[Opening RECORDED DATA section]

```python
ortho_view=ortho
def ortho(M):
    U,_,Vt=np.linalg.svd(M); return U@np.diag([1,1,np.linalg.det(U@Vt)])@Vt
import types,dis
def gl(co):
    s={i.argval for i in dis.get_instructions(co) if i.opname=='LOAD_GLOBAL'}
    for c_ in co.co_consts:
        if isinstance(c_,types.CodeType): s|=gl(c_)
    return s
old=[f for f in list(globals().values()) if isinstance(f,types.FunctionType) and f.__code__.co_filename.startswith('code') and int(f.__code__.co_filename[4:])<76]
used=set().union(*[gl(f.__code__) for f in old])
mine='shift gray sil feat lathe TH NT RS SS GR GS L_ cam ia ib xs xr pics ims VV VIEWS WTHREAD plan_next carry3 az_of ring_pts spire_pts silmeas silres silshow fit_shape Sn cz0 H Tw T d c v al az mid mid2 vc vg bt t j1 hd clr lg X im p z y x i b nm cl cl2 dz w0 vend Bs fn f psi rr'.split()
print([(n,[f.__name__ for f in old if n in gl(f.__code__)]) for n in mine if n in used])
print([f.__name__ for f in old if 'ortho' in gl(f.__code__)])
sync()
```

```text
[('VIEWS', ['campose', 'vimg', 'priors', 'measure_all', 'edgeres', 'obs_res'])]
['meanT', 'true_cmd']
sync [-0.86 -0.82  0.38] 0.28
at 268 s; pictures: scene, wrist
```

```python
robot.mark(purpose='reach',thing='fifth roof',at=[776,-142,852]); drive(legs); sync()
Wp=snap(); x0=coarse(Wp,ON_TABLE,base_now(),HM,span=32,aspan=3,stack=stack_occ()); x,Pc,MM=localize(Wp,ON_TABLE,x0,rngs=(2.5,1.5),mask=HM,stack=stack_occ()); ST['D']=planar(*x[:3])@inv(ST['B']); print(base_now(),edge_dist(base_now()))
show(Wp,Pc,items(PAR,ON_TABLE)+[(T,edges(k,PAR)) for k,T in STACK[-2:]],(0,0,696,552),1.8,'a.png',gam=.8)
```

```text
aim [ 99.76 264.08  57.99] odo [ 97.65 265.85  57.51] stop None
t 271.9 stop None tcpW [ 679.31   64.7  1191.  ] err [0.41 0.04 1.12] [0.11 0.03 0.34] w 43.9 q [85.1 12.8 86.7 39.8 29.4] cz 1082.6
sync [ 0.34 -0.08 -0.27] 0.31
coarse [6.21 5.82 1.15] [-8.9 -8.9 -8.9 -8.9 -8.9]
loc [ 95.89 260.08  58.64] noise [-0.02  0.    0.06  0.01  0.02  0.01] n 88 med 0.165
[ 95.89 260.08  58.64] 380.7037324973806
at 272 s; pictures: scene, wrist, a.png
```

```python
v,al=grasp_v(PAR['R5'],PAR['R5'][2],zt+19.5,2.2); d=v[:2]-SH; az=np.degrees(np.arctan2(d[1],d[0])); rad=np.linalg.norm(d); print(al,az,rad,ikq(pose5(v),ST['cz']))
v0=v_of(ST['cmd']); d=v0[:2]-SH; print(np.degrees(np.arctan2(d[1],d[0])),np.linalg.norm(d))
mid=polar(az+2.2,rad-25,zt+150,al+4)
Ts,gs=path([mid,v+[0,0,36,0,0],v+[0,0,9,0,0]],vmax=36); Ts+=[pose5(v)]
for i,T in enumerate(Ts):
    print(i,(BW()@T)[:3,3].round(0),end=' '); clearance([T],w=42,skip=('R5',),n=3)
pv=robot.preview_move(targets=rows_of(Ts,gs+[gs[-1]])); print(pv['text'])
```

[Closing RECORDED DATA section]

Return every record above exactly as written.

```python
ortho_view=ortho
def ortho(M):
    U,_,Vt=np.linalg.svd(M); return U@np.diag([1,1,np.linalg.det(U@Vt)])@Vt
import types,dis
def gl(co):
    s={i.argval for i in dis.get_instructions(co) if i.opname=='LOAD_GLOBAL'}
    for c_ in co.co_consts:
        if isinstance(c_,types.CodeType): s|=gl(c_)
    return s
old=[f for f in list(globals().values()) if isinstance(f,types.FunctionType) and f.__code__.co_filename.startswith('code') and int(f.__code__.co_filename[4:])<76]
used=set().union(*[gl(f.__code__) for f in old])
mine='shift gray sil feat lathe TH NT RS SS GR GS L_ cam ia ib xs xr pics ims VV VIEWS WTHREAD plan_next carry3 az_of ring_pts spire_pts silmeas silres silshow fit_shape Sn cz0 H Tw T d c v al az mid mid2 vc vg bt t j1 hd clr lg X im p z y x i b nm cl cl2 dz w0 vend Bs fn f psi rr'.split()
print([(n,[f.__name__ for f in old if n in gl(f.__code__)]) for n in mine if n in used])
print([f.__name__ for f in old if 'ortho' in gl(f.__code__)])
sync()
```

```text
[('VIEWS', ['campose', 'vimg', 'priors', 'measure_all', 'edgeres', 'obs_res'])]
['meanT', 'true_cmd']
sync [-0.86 -0.82  0.38] 0.28
at 268 s; pictures: scene, wrist
```

```python
robot.mark(purpose='reach',thing='fifth roof',at=[776,-142,852]); drive(legs); sync()
Wp=snap(); x0=coarse(Wp,ON_TABLE,base_now(),HM,span=32,aspan=3,stack=stack_occ()); x,Pc,MM=localize(Wp,ON_TABLE,x0,rngs=(2.5,1.5),mask=HM,stack=stack_occ()); ST['D']=planar(*x[:3])@inv(ST['B']); print(base_now(),edge_dist(base_now()))
show(Wp,Pc,items(PAR,ON_TABLE)+[(T,edges(k,PAR)) for k,T in STACK[-2:]],(0,0,696,552),1.8,'a.png',gam=.8)
```

```text
aim [ 99.76 264.08  57.99] odo [ 97.65 265.85  57.51] stop None
t 271.9 stop None tcpW [ 679.31   64.7  1191.  ] err [0.41 0.04 1.12] [0.11 0.03 0.34] w 43.9 q [85.1 12.8 86.7 39.8 29.4] cz 1082.6
sync [ 0.34 -0.08 -0.27] 0.31
coarse [6.21 5.82 1.15] [-8.9 -8.9 -8.9 -8.9 -8.9]
loc [ 95.89 260.08  58.64] noise [-0.02  0.    0.06  0.01  0.02  0.01] n 88 med 0.165
[ 95.89 260.08  58.64] 380.7037324973806
at 272 s; pictures: scene, wrist, a.png
```

```python
v,al=grasp_v(PAR['R5'],PAR['R5'][2],zt+19.5,2.2); d=v[:2]-SH; az=np.degrees(np.arctan2(d[1],d[0])); rad=np.linalg.norm(d); print(al,az,rad,ikq(pose5(v),ST['cz']))
v0=v_of(ST['cmd']); d=v0[:2]-SH; print(np.degrees(np.arctan2(d[1],d[0])),np.linalg.norm(d))
mid=polar(az+2.2,rad-25,zt+150,al+4)
Ts,gs=path([mid,v+[0,0,36,0,0],v+[0,0,9,0,0]],vmax=36); Ts+=[pose5(v)]
for i,T in enumerate(Ts):
    print(i,(BW()@T)[:3,3].round(0),end=' '); clearance([T],w=42,skip=('R5',),n=3)
pv=robot.preview_move(targets=rows_of(Ts,gs+[gs[-1]])); print(pv['text'])
```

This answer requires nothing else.